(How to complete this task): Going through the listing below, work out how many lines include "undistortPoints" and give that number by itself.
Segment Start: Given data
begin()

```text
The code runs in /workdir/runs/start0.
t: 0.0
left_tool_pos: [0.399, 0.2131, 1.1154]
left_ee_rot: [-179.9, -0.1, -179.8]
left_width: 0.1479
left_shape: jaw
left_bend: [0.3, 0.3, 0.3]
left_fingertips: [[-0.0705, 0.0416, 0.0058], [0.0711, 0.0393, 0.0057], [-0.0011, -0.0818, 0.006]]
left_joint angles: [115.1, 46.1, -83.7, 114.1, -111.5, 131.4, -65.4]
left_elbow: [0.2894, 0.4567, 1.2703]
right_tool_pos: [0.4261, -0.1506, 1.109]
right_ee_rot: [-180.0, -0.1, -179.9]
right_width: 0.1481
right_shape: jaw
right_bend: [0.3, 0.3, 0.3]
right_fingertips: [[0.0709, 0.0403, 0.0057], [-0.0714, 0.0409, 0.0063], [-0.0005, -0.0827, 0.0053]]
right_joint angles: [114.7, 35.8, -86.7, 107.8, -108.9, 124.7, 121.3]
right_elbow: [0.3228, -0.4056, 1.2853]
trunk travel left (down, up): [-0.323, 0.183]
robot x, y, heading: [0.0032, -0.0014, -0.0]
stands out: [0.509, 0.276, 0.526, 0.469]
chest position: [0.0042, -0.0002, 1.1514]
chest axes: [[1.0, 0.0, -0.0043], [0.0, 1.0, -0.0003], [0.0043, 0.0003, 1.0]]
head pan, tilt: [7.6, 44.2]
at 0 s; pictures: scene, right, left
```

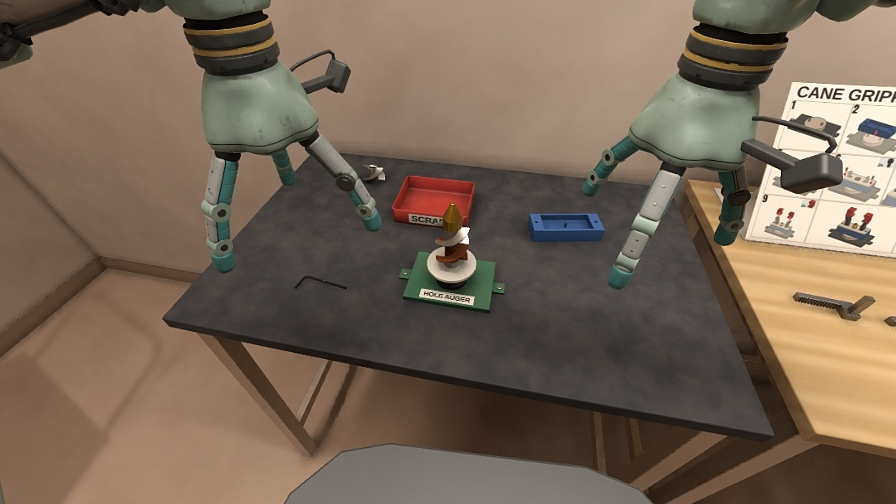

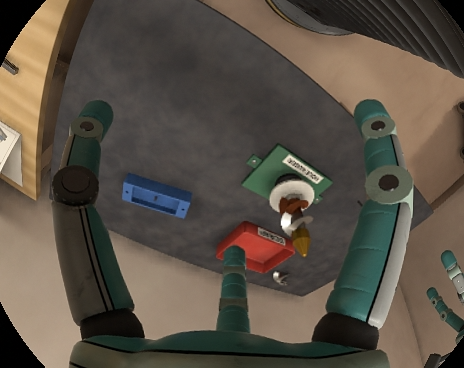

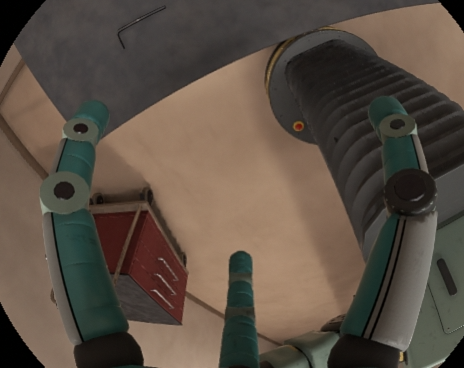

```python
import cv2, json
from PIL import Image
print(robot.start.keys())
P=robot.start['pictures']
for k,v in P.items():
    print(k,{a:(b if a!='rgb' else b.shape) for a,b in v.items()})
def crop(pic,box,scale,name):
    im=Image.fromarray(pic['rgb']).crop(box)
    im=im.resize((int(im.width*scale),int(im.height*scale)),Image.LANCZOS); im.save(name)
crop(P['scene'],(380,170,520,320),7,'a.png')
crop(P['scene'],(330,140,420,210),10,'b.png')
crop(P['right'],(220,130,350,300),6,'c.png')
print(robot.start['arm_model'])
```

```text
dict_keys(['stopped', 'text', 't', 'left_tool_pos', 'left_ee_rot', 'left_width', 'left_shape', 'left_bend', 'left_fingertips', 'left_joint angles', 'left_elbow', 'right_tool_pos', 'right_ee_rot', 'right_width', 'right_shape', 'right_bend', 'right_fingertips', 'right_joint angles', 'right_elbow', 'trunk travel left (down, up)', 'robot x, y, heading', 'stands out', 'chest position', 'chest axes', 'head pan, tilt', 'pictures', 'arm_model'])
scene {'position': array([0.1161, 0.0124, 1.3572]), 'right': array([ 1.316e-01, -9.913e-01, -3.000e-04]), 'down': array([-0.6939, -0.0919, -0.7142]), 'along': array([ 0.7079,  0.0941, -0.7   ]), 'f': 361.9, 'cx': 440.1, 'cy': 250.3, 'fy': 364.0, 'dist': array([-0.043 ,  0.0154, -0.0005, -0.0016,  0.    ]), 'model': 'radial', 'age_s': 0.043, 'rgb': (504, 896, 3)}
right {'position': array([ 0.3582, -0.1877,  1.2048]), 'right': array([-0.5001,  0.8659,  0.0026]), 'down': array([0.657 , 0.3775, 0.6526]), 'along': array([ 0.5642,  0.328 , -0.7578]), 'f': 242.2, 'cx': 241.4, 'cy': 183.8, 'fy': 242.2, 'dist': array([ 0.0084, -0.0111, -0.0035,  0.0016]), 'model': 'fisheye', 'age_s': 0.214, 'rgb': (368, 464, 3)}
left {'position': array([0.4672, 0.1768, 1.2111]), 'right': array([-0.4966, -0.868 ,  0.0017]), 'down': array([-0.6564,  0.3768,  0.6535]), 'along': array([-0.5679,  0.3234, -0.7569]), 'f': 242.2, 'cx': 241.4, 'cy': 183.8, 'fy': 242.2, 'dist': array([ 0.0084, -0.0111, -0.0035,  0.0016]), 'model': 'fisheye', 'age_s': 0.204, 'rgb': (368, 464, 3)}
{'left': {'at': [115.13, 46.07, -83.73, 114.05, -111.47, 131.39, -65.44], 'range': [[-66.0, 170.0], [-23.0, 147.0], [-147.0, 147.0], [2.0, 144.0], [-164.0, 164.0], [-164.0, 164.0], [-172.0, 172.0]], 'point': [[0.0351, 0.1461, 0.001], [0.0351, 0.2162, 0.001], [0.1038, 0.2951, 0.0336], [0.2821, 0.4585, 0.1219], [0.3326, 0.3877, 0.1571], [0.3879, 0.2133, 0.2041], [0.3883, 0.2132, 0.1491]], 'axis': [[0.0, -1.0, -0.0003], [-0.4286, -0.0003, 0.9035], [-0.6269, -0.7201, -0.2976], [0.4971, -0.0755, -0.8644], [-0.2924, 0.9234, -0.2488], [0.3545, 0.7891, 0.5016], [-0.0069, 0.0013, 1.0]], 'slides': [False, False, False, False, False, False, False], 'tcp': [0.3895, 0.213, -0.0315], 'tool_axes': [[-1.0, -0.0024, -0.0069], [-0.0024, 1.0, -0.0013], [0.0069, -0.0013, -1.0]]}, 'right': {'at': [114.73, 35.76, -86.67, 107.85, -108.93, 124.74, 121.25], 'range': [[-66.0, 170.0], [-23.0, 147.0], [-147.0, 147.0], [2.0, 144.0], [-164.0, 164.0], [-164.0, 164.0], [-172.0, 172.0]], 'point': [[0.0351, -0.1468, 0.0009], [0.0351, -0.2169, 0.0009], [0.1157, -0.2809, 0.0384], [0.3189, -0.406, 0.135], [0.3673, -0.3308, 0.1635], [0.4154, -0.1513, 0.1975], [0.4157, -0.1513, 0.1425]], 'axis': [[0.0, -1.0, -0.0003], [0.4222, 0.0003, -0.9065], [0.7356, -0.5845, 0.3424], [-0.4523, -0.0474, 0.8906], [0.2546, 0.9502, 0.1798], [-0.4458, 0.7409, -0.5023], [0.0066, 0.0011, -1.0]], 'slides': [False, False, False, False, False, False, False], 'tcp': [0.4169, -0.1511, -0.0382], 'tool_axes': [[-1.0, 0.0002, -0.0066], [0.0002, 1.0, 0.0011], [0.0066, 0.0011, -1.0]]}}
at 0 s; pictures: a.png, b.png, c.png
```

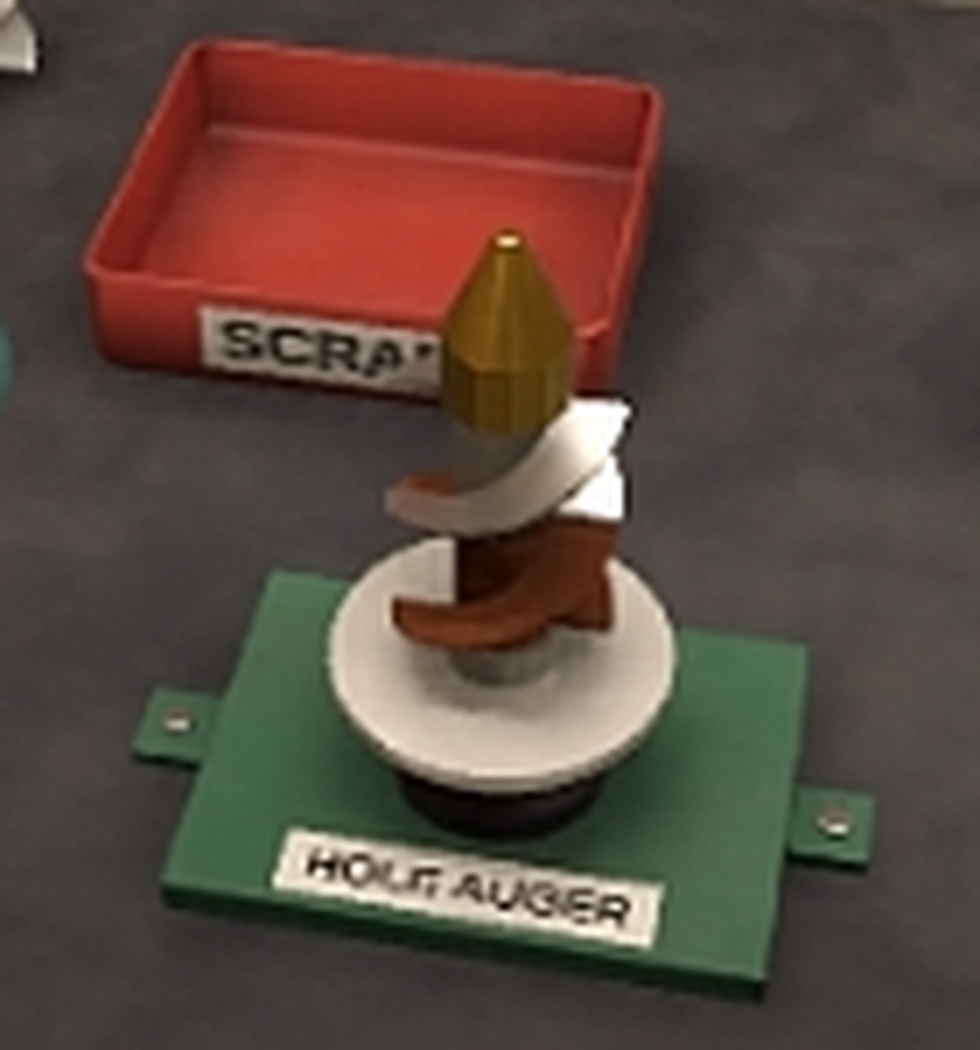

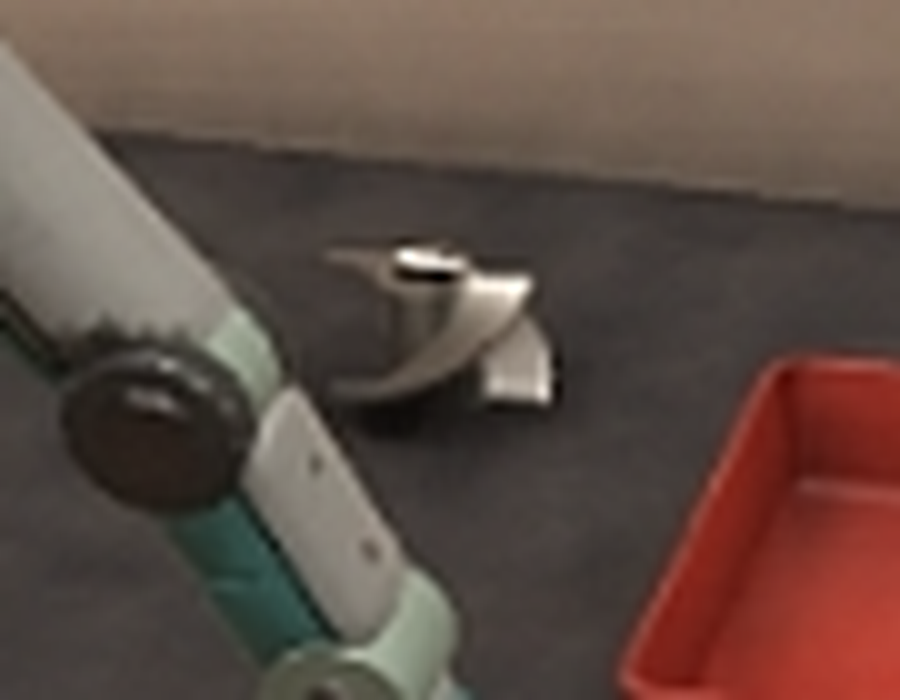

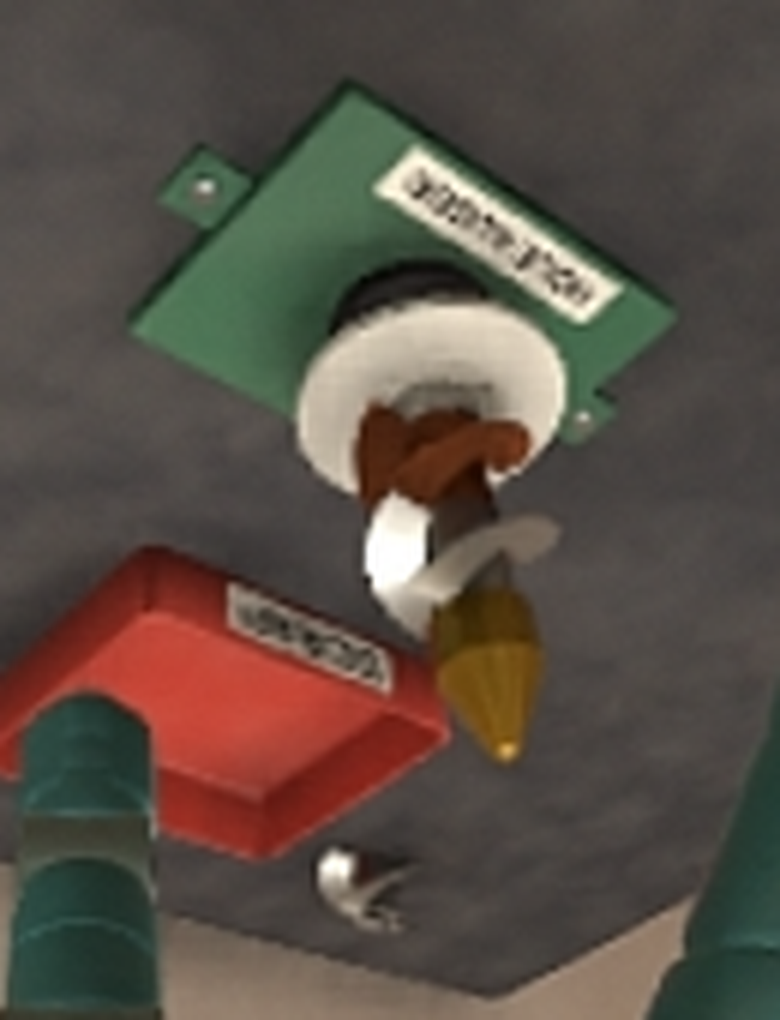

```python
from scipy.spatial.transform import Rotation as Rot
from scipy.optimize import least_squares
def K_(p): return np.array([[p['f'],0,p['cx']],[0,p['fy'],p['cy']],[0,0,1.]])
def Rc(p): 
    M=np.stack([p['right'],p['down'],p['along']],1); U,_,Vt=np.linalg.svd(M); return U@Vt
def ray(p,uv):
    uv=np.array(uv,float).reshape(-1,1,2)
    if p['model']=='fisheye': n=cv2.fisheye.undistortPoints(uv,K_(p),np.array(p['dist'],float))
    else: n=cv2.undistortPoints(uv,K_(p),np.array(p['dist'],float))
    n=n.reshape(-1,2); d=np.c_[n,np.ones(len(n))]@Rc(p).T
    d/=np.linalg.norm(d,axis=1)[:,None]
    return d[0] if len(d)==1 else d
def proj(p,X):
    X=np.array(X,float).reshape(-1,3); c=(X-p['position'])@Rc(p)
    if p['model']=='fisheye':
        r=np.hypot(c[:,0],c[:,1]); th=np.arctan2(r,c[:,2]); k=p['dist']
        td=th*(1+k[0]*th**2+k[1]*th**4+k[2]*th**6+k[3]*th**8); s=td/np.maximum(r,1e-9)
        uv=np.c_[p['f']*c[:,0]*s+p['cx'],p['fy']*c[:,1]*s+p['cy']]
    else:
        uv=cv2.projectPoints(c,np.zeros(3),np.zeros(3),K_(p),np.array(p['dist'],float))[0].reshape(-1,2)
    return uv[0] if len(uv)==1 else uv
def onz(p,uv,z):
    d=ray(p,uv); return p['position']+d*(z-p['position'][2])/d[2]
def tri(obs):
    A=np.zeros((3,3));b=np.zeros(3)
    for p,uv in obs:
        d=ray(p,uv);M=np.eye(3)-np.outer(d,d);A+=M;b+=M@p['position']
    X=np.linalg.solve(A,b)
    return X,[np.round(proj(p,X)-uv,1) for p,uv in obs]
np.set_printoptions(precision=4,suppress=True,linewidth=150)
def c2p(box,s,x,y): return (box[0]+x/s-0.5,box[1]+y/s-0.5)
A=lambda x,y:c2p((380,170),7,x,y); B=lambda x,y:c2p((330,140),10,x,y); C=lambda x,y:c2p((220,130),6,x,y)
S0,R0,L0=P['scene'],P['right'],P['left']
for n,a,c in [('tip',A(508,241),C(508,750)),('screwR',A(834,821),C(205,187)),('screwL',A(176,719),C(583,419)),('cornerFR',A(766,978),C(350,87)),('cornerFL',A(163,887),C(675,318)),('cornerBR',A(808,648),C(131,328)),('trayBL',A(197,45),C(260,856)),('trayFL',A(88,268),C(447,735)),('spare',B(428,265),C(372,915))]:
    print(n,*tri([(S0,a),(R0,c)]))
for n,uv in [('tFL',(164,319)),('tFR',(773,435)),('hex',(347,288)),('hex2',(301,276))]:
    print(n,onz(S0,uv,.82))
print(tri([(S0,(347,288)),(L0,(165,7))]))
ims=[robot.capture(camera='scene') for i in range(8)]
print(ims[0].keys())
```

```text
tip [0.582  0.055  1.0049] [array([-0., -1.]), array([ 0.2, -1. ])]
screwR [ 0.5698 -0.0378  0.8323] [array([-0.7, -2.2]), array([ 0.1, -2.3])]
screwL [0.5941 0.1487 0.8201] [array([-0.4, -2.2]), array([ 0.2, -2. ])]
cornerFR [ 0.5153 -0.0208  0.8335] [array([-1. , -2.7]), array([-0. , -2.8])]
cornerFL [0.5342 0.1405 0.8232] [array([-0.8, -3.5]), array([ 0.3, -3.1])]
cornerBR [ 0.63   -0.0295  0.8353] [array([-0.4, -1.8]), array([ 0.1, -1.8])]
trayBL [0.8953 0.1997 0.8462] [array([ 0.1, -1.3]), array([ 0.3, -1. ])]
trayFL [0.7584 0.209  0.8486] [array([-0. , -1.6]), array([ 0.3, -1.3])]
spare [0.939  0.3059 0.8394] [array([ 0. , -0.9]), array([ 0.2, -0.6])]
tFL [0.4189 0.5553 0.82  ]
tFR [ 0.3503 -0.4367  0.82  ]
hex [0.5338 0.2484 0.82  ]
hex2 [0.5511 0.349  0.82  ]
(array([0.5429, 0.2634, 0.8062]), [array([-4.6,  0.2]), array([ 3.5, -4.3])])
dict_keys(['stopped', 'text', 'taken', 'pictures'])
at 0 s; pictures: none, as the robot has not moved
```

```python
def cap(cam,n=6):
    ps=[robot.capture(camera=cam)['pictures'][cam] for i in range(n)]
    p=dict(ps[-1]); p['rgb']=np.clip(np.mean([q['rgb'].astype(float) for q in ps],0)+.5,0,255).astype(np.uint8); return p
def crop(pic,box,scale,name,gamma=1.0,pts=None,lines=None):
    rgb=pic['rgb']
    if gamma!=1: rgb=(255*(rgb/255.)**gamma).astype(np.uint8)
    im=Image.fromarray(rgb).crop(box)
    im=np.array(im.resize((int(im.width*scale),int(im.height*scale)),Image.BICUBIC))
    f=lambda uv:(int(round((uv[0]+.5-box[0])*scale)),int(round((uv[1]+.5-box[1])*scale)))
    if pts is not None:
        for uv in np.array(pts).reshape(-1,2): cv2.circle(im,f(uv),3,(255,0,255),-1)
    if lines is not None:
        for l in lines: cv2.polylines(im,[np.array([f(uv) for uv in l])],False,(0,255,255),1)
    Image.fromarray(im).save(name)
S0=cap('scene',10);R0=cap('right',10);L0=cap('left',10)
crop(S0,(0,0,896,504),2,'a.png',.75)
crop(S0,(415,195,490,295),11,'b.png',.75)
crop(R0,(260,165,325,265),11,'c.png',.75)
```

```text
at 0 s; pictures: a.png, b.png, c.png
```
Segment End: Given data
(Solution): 2